The rally met in the centre of Abud. From the start I could see PPP placards on polls being handed out. Anti-wall T-shirts and caps produced by PARC the agricultural NGO organised by PPP.

The PPP were the only group with placards, the only other symbol on the march were Palestinian flags. The PPP gathered their cadre with the megaphone grouping what appeared to be the vanguard of the rally around them. Unlike Bil'in where people just race to get down to the wall with the "militant" young people just running crazily down to the wall, here there was a real militant organised pull of young people in the middle of the rally chanting and clapping making sure we approached as a group .

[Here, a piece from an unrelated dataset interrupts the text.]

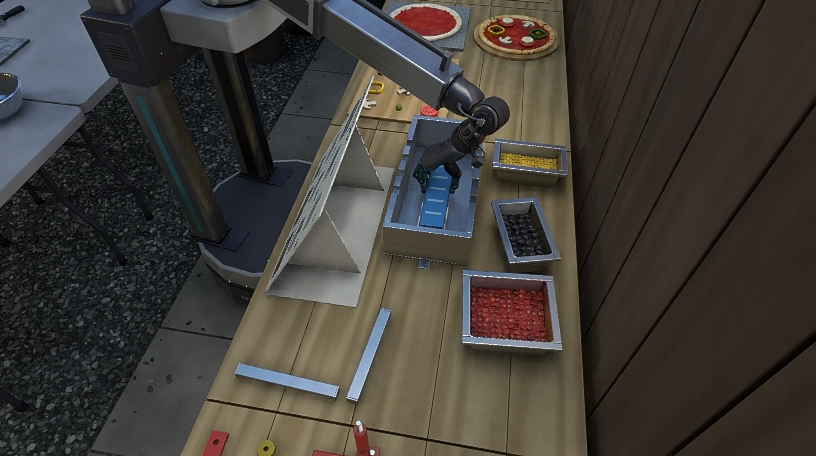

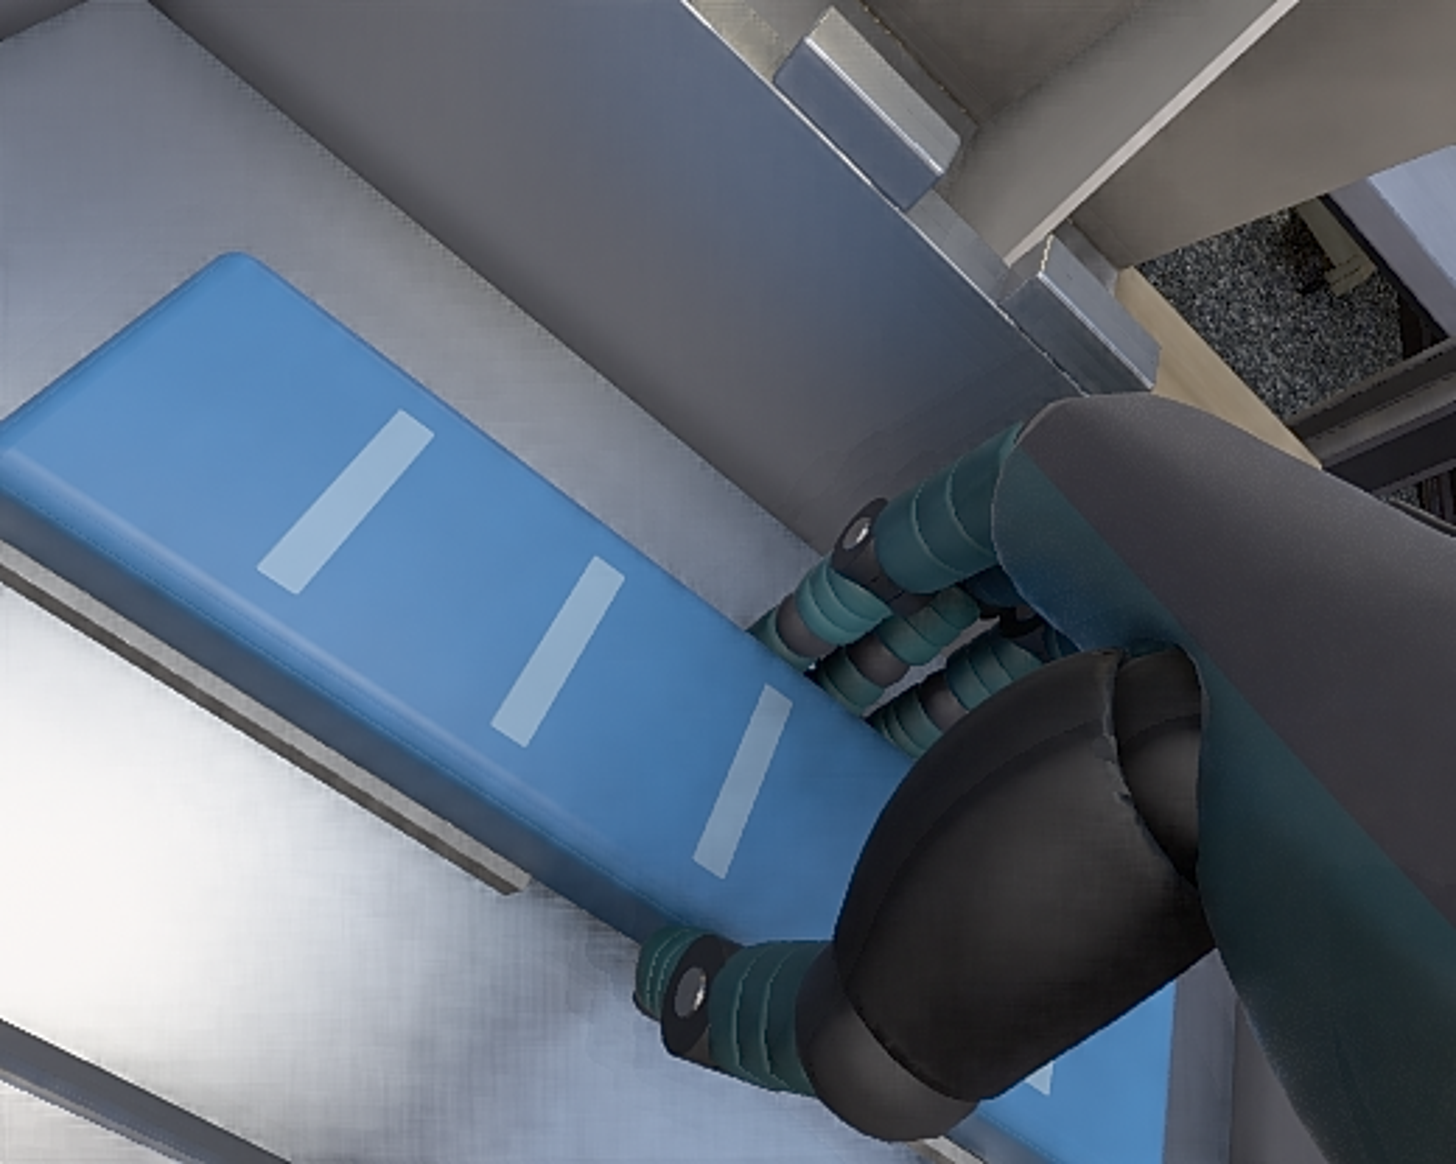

One thing that stood out was the real "maleness of this rally" like the ones in Bil'in there was still a major imbalance. This is despite the fact that there is a more leftist orientation in the village and that there is more Christians as well as Muslims in the village. I think I felt this most standing amongst a large group of men, chanting and screaming whilst women without head covering (probably Christian) were looking on at the demonstration from their balcony (see the photo above.

So we moved from the village and ended up climbing a hill towards where a dirt road was (we believe this road to be the future path of the wall.)

Because of the vast amounts of rock that seem to litter every natural part of Palestine the rally was more spread out but still there was a feeling that people weren't racing. The fact that we couldn't see soldiers probably also calmed the rally.

When we got to the top of the hill the dirt was being held down by military blankets to make it easier to cement a road there in the future. The villagers burnt the blankets and started pushing stones into the middle of the road as a way of trying to cost the occupation and as a form of symbolic resistance (pictured below).

Once on the top of the hill there were prepared speeches by Bassam Al Salhi, Secretary General of the Palestinian People Party and Fateh member Moheeb Awwad, a newly elected member of the Palestinian legislative council. Both of them talked about the need for the various Palestinian factions to unite and continue to work together against the occupation.

Al Salhi made a special point of acknowledging the Internationals that were there and how the actions of their governments and media should not reflect badly on them or other people from their countries that may not share their governments views (he was primarily talking about the anti-Islamic cartoon). After the speeches were over as a united group we moved to confront the wall itself.

He also pointed out that the day Feb. 10 was the anniversary of the PPP or at least the latest version of the PPP and they wanted to mark the day with this important demonstration. The seem to have an activist focus as well as their NGO focus (if not an ideological one), I just hope it is a constant thing that is not limited to their anniversary celebrations.

The protest was quickly confronted by an Israeli Hummer Vehicle. Unlike the rallies in Bil'in where stone throwing was a small group of young men dispersed over a large area vs an infinite number of soldiers (hiding in reserve), here about 40 young people pushing back one Israeli armored car (and it worked). The terrain changed the dynamic of the stone throwing because of the height advantage, it is harder to scare the demo into running in multiple directions. The army started sending out individual soldiers and fired warning shots into the air. We left the rally area as a group in a more organised fashion then what I had seen in Bil'in before going over to the Youth Union centre to discuss how we continue the campaign.